Небо сделалось черным, как бархат, расшитый золотом звезд. Из пенистых вод океана поднялась огромная, полная луна.

Держась за руки, они шли по влажному песку вдоль залива.

Гидеон никак не мог расстаться со своей прекрасной, теперь уже знакомой, незнакомкой. Теперь она стала для него всем, о чем он только мог мечтать, даже больше, чем всем.

— Мы встретимся завтра? — спрашивал Гидеон снова и снова, стараясь не выдать своего волнения. Он хотел бы вовсе не расставаться. А вдруг она не захочет больше встречаться с ним? Как трудно выговорить это ужасное «до свидания». Сейчас весь мир заключался для него в ее простом коротеньком «да».

Девушка печально пожала хрупкими плечиками.

— Не знаю, смогу ли я… — начала она, и мгновенно от этих слов его сердце упало камнем в бездонную пропасть.

— Не говори мне «нет»! Ты должна прийти! — пылко воскликнул Гидеон и, забыв об условностях, коснулся ее прелестной щечки, нежной, как лепесток прекрасного цветка, но тут же отдернул руку, испугавшись нахлынувшего чувства. — Скажи мне, что ты придешь! Скажи немедленно! Ради меня!

— Дело не в том, что я не хочу… Здесь совсем другое… Хорошо. Я попытаюсь. Но я не могу ничего обещать… — в смущении лепетала она, не глядя на него.

— Но почему? — отказываясь что-нибудь понимать, пробормотал он. — Разве я сделал что-нибудь не так? Тебе что-то не понравилось?

— Ах нет. Все было чудесно… Но моя мать… — прошептала девушка, и Гидеону послышались слезы в ее шепоте. — Видишь ли, она очень больна, а отца часто не бывает дома, и я должна…

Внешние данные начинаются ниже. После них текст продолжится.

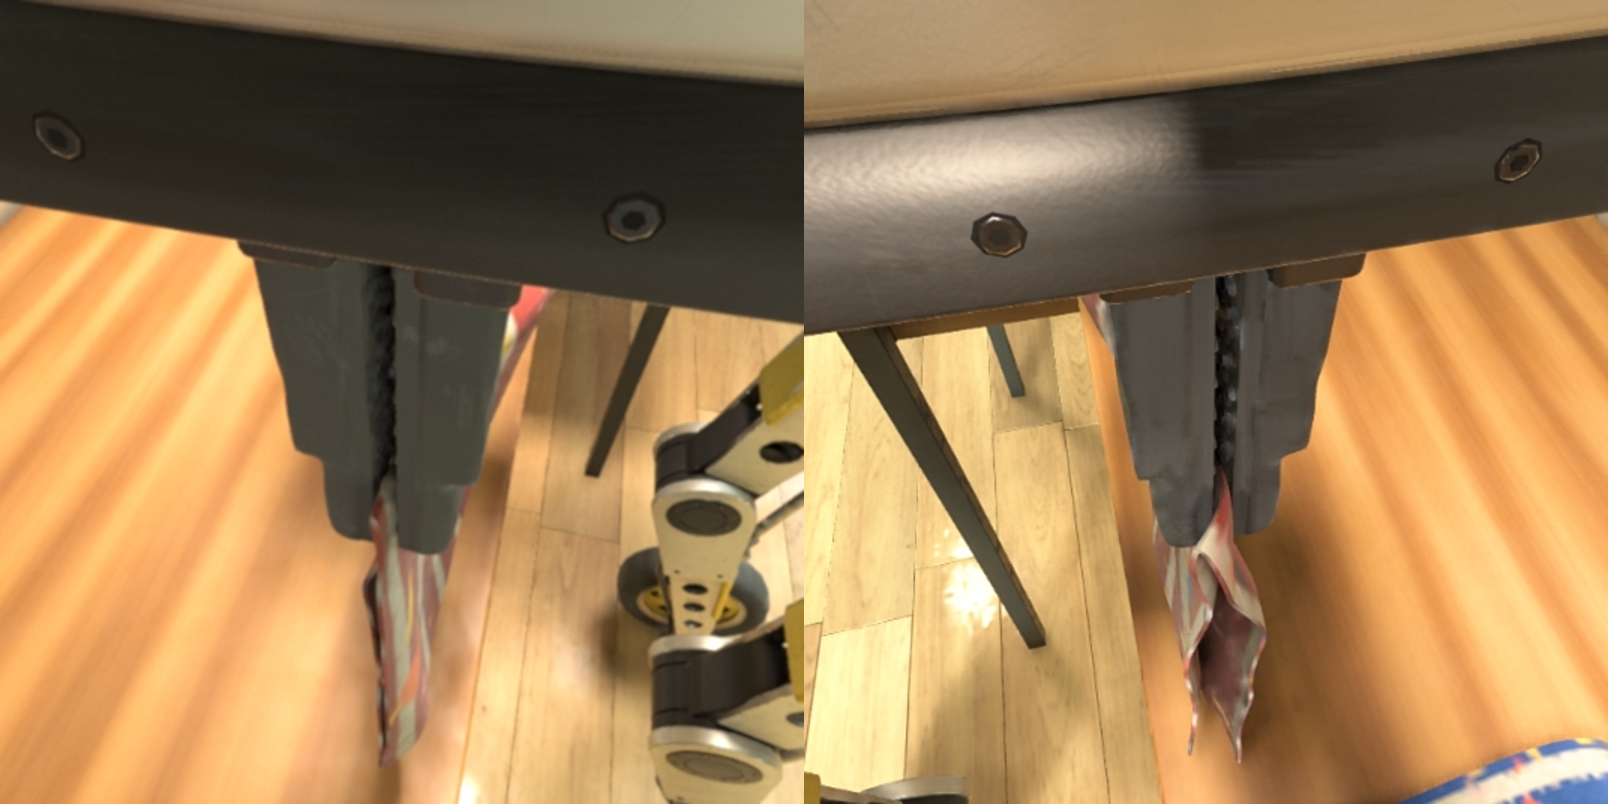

Да, да, да, теперь он все понял. Ее мать больна, может быть, смертельно больна, она страдает, о ней надо заботиться, а кроме дочери некому.

Он согласно кивал. У него тоже была мать, и она иногда хворала, и он тоже любил ее… Гидеон все понимал.

Бедная девочка, такая маленькая, такая хрупкая, как же ей трудно…

— Все в порядке. Я понял. Прости меня, — только и ответил он.

— Ты тоже прости меня, — сказала девушка, вздыхая. — Знахари и жрецы смотрели ее, они уверяют, что ей можно помочь. Болезнь пришла, потому что мы чем-то обидели домашних духов. А может быть, кто-то наслал на маму порчу. Мы принесли жертвы богам, но это не помогло. Тогда я пригласила доктора Форестера. Он осмотрел ее и сразу сказал, что помочь ничем нельзя, можно только облегчить боль…

— Она должна… — Гидеон не решился договорить до конца, горло его перехватило.

— Умереть? — закончила она за него. — Не знаю. Доктор этого не говорил. Но я благословляю Небеса за каждый новый день, который могу провести вместе с ней. Если боги позволят, то она останется со мной на месяцы, а может, и на годы. После полудня мы даем ей лауданум, тогда она чувствует себя немного лучше. Она засыпает на несколько часов, а я могу выйти… Теперь ты видишь, что приду я завтра или нет — зависит не от меня. Если все будет хорошо… Прости, я не могу обещать большего.